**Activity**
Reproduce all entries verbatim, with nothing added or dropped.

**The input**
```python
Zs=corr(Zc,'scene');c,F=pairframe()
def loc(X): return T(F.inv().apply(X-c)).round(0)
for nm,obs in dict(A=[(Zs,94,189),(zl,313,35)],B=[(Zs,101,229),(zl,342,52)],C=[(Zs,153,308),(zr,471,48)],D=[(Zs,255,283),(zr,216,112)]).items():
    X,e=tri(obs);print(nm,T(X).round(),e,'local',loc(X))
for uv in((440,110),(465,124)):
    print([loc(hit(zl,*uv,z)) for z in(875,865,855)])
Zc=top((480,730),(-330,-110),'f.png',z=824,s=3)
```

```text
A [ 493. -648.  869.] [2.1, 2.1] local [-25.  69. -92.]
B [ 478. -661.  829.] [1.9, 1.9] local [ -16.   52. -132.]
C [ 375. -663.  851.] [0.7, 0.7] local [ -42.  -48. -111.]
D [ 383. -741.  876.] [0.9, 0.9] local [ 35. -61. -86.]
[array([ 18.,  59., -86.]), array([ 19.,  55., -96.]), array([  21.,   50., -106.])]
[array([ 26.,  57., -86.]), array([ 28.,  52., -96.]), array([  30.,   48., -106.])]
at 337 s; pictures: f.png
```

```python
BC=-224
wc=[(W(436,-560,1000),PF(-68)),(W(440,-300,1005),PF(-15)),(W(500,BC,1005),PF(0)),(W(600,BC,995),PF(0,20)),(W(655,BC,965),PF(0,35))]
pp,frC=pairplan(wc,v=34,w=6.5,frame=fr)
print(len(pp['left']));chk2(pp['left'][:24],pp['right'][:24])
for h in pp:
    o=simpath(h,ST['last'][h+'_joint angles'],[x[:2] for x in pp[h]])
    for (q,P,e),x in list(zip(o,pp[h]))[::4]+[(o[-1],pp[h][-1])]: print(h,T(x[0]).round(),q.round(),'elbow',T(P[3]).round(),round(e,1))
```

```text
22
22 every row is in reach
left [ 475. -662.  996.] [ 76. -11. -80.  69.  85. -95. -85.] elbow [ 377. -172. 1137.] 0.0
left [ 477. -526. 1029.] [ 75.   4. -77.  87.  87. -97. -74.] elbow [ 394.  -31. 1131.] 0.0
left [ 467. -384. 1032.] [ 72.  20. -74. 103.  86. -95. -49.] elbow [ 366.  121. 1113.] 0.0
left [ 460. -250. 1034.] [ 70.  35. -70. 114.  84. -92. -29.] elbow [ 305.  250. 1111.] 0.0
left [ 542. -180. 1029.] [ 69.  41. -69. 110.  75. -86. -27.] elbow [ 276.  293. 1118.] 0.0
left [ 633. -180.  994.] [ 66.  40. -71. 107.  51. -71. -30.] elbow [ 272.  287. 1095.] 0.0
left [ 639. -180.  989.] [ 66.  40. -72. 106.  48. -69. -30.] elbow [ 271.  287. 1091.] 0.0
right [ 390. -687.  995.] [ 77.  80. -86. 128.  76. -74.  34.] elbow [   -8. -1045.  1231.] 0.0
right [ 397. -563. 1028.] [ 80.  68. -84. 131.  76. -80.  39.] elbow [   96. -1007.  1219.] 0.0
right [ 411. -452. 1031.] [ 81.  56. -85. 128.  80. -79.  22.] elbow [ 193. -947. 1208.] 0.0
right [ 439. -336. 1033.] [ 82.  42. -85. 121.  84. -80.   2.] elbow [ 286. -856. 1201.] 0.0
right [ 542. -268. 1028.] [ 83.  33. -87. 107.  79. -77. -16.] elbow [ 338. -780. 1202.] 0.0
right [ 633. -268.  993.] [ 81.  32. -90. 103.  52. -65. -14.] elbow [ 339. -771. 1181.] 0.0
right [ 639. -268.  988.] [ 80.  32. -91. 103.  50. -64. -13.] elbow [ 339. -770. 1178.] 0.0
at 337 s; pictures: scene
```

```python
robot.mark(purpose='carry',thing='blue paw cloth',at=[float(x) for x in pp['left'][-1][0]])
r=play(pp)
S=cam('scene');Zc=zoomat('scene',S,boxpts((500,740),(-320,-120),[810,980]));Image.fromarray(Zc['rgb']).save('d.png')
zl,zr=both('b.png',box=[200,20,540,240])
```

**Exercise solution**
```python
Zs=corr(Zc,'scene');c,F=pairframe()
def loc(X): return T(F.inv().apply(X-c)).round(0)
for nm,obs in dict(A=[(Zs,94,189),(zl,313,35)],B=[(Zs,101,229),(zl,342,52)],C=[(Zs,153,308),(zr,471,48)],D=[(Zs,255,283),(zr,216,112)]).items():
    X,e=tri(obs);print(nm,T(X).round(),e,'local',loc(X))
for uv in((440,110),(465,124)):
    print([loc(hit(zl,*uv,z)) for z in(875,865,855)])
Zc=top((480,730),(-330,-110),'f.png',z=824,s=3)
```

```text
A [ 493. -648.  869.] [2.1, 2.1] local [-25.  69. -92.]
B [ 478. -661.  829.] [1.9, 1.9] local [ -16.   52. -132.]
C [ 375. -663.  851.] [0.7, 0.7] local [ -42.  -48. -111.]
D [ 383. -741.  876.] [0.9, 0.9] local [ 35. -61. -86.]
[array([ 18.,  59., -86.]), array([ 19.,  55., -96.]), array([  21.,   50., -106.])]
[array([ 26.,  57., -86.]), array([ 28.,  52., -96.]), array([  30.,   48., -106.])]
at 337 s; pictures: f.png
```

```python
BC=-224
wc=[(W(436,-560,1000),PF(-68)),(W(440,-300,1005),PF(-15)),(W(500,BC,1005),PF(0)),(W(600,BC,995),PF(0,20)),(W(655,BC,965),PF(0,35))]
pp,frC=pairplan(wc,v=34,w=6.5,frame=fr)
print(len(pp['left']));chk2(pp['left'][:24],pp['right'][:24])
for h in pp:
    o=simpath(h,ST['last'][h+'_joint angles'],[x[:2] for x in pp[h]])
    for (q,P,e),x in list(zip(o,pp[h]))[::4]+[(o[-1],pp[h][-1])]: print(h,T(x[0]).round(),q.round(),'elbow',T(P[3]).round(),round(e,1))
```

```text
22
22 every row is in reach
left [ 475. -662.  996.] [ 76. -11. -80.  69.  85. -95. -85.] elbow [ 377. -172. 1137.] 0.0
left [ 477. -526. 1029.] [ 75.   4. -77.  87.  87. -97. -74.] elbow [ 394.  -31. 1131.] 0.0
left [ 467. -384. 1032.] [ 72.  20. -74. 103.  86. -95. -49.] elbow [ 366.  121. 1113.] 0.0
left [ 460. -250. 1034.] [ 70.  35. -70. 114.  84. -92. -29.] elbow [ 305.  250. 1111.] 0.0
left [ 542. -180. 1029.] [ 69.  41. -69. 110.  75. -86. -27.] elbow [ 276.  293. 1118.] 0.0
left [ 633. -180.  994.] [ 66.  40. -71. 107.  51. -71. -30.] elbow [ 272.  287. 1095.] 0.0
left [ 639. -180.  989.] [ 66.  40. -72. 106.  48. -69. -30.] elbow [ 271.  287. 1091.] 0.0
right [ 390. -687.  995.] [ 77.  80. -86. 128.  76. -74.  34.] elbow [   -8. -1045.  1231.] 0.0
right [ 397. -563. 1028.] [ 80.  68. -84. 131.  76. -80.  39.] elbow [   96. -1007.  1219.] 0.0
right [ 411. -452. 1031.] [ 81.  56. -85. 128.  80. -79.  22.] elbow [ 193. -947. 1208.] 0.0
right [ 439. -336. 1033.] [ 82.  42. -85. 121.  84. -80.   2.] elbow [ 286. -856. 1201.] 0.0
right [ 542. -268. 1028.] [ 83.  33. -87. 107.  79. -77. -16.] elbow [ 338. -780. 1202.] 0.0
right [ 633. -268.  993.] [ 81.  32. -90. 103.  52. -65. -14.] elbow [ 339. -771. 1181.] 0.0
right [ 639. -268.  988.] [ 80.  32. -91. 103.  50. -64. -13.] elbow [ 339. -770. 1178.] 0.0
at 337 s; pictures: scene
```

```python
robot.mark(purpose='carry',thing='blue paw cloth',at=[float(x) for x in pp['left'][-1][0]])
r=play(pp)
S=cam('scene');Zc=zoomat('scene',S,boxpts((500,740),(-320,-120),[810,980]));Image.fromarray(Zc['rgb']).save('d.png')
zl,zr=both('b.png',box=[200,20,540,240])
```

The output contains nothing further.